SUBSTANCE: group of inventions concerns heat power industry and can be applied in heating boiler plants with boilers equipped with pneumatic spreaders, improving technical, economic and environmental indicators of heating boilers. The effect is achieved by aggregate for two-stage thermal plasmous preparation of lump fuel for burning, featuring cinder grinding system consisting of mill (8) connected to lump fuel tank (1) and cyclone (9). Device includes coal and cinder feeding systems, coal cinder tank (10) connected to plasma reactor (11) carrying pipe of tangential cinder and coal mix feeding on its cap. Lump coal is ground in mill (8), undergoes separation in cyclone (9) and is fed to coal cinder tank (10). At the first stage coal cinder is fed through low-temperature plasma flow generated by rotating electric arc in cross-section of reactor (11). At the second stage gasified carbon cinder flow is fed to reaction chamber (15) in the form of torch and mixes with main flow of lump coal and gasification agent. Their reaction results in synthesis gas used at the second stage by gas burning in muffle (16) for gasification of main fuel flow. After the muffle (16), partially gasified lump fuel is fed by pneumatic spreader (17) to heating boiler (18) furnace, where carbon cinder particles burn and fall out in the form of ash upon mixing with oxidising agent, and lump fuel exposed to thermal processing enters reaction of combustion.

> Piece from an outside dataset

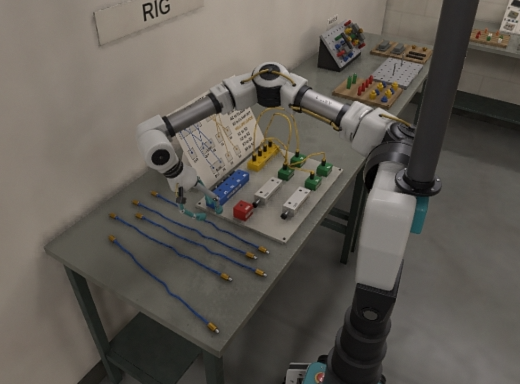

EFFECT: improved technical, economic and environmental indicators of heating boilers.

2 cl, 1 dwg

Description

The present invention relates to a power system, and in particular to devices for thermal preparation for burning lump fuel, and is intended for use in heating boilers with boilers equipped with air inlets.

A known method of gasification of coal and installation for its implementation, according to which electrothermochemical preparation of part of the fuel is carried out by passing a dust-air mixture through the preparatory chambers, where a low-temperature plasma flow is generated. The combustion products are sent to the reaction chamber, where the main stream of pulverized fuel and gasification agent are tangentially introduced and complete gasification of the fuel is carried out. Installation for implementing the method contains a vertically located reaction chamber. The lower part of the chamber is connected to at least two preparatory chambers located diametrically. Preparatory chambers are made in the form of a muffle with an integrated plasmatron. The muffles are connected to the reaction chamber tangentially and directed towards each other, the means for introducing the main stream of coal dust and gasification agent are diametrically and tangentially connected to the reaction chamber (see RU No. 2062287, IPC C10J 3/18, Н05В 7/18, publ. June 20, 1996)

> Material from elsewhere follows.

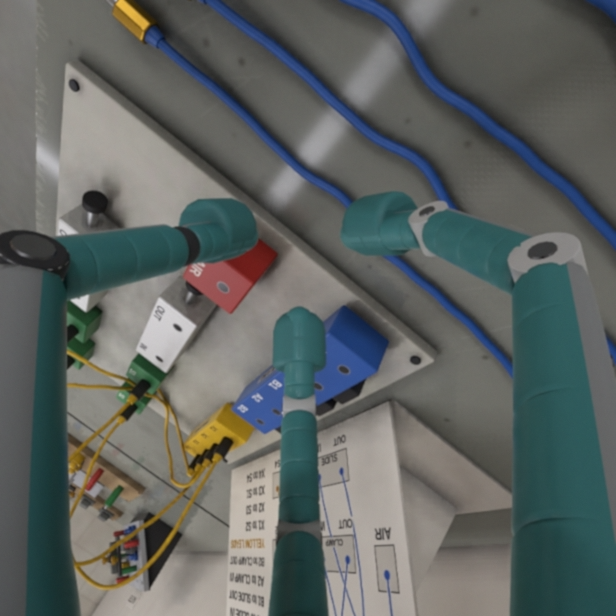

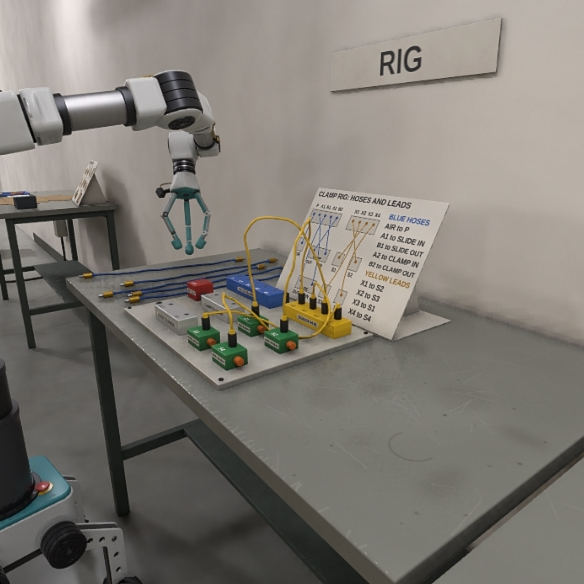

The disadvantages of this method and installation for its implementation include the fact that a sufficiently large volume of the dust-air mixture passes through the region of combustion of the plasma arc, which leads to a decrease in the mass-average temperature in the reactor volume and to the loss of electromagnetic arc energy for heating this volume of the mixture. This reduces the productivity of the electric arc reactor by the amount of processed solid raw materials and, as a result, reduces the amount of synthesis gas produced. In addition, the scheme of this installation provides for the presence of at least two preparatory chambers, inside each of which an electric arc burns, which also increases the cost of electricity for coal gasification. The disadvantages of this installation include the fact that it focuses only on the receipt of one final product - synthesis gas.

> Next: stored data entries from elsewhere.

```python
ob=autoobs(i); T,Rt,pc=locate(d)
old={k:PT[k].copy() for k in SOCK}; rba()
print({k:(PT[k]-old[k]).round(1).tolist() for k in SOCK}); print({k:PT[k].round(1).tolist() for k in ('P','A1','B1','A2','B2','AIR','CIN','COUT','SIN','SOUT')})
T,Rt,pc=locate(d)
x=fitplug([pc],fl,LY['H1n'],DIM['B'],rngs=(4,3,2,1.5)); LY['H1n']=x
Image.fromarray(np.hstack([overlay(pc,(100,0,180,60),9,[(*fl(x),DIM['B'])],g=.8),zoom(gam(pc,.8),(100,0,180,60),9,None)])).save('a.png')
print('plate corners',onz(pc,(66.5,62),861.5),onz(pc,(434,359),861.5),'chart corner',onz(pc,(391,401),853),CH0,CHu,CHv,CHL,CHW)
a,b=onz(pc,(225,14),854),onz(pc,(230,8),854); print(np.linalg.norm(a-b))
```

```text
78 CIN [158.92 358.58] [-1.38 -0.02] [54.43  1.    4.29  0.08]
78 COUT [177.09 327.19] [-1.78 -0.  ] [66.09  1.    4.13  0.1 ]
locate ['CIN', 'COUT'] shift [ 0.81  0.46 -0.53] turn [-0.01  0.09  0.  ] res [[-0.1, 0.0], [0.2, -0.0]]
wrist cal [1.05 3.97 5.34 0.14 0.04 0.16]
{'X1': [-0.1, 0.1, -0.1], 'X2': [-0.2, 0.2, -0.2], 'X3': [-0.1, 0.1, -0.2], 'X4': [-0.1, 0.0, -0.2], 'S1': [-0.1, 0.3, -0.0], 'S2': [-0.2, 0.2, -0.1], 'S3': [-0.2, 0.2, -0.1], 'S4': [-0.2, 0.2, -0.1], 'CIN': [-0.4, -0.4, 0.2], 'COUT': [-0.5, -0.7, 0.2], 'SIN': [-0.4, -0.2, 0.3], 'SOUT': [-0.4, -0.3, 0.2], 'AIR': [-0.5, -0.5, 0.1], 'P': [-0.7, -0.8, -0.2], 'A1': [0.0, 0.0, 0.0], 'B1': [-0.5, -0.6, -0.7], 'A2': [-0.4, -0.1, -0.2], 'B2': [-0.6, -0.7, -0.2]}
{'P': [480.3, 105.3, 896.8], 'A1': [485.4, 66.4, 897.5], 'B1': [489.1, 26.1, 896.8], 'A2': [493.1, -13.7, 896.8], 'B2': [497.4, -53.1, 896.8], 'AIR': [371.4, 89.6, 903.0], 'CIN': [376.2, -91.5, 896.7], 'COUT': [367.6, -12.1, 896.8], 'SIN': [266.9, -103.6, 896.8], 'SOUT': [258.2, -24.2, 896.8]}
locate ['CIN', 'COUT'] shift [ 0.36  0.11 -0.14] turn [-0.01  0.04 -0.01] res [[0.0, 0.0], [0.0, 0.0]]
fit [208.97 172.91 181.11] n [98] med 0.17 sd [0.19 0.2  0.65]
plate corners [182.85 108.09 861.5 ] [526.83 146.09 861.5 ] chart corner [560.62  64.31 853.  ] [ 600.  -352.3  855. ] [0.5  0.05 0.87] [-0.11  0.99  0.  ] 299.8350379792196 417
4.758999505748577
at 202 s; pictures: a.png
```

A known method and installation for preparing coal for burning by gasification in a plasma reactor containing a chamber with an electromagnetic coil, rod and ring electrodes and nozzles for introducing reagents and outputting reaction products. An annular groove equal to the height of the electromagnetic coil is made on the inner surface of the reactor. An electric arc burns between the central and ring electrodes. The nozzles for introducing reagents are made in the form of concentric channels — sections located on the channel cover — each channel being equipped with a vertical tube for introducing coal and a tangential nozzle for supplying a gasifying agent — flue gases. This design ensures a uniform flow of coal and flue gases into the high temperature zone (arc burning zone) and eliminates the possibility of overheating or underheating of a part of the reactor and, as a result, makes it possible to achieve a high degree of coal gasification. The use of flue gases with a high content of carbon dioxide and a low content of water vapor and oxygen as a gasification agent greatly reduces electrode erosion compared to methods in which oxygen, water vapor, and air are used as a gasification agent. The reduction of the erosion of the electrodes is also directed to the implementation on the inner surface of the reactor of an annular groove located in the area of the supporting spots of the electric arc. The annular groove allows you to slow down the flow of the melt along the wall of the reactor, as a result of which the arc burns on the surface of the ring electrode protected by the melt (see RU No. 2087525, IPC C10J 3/18, publ. 20.08.97, BI No. 23).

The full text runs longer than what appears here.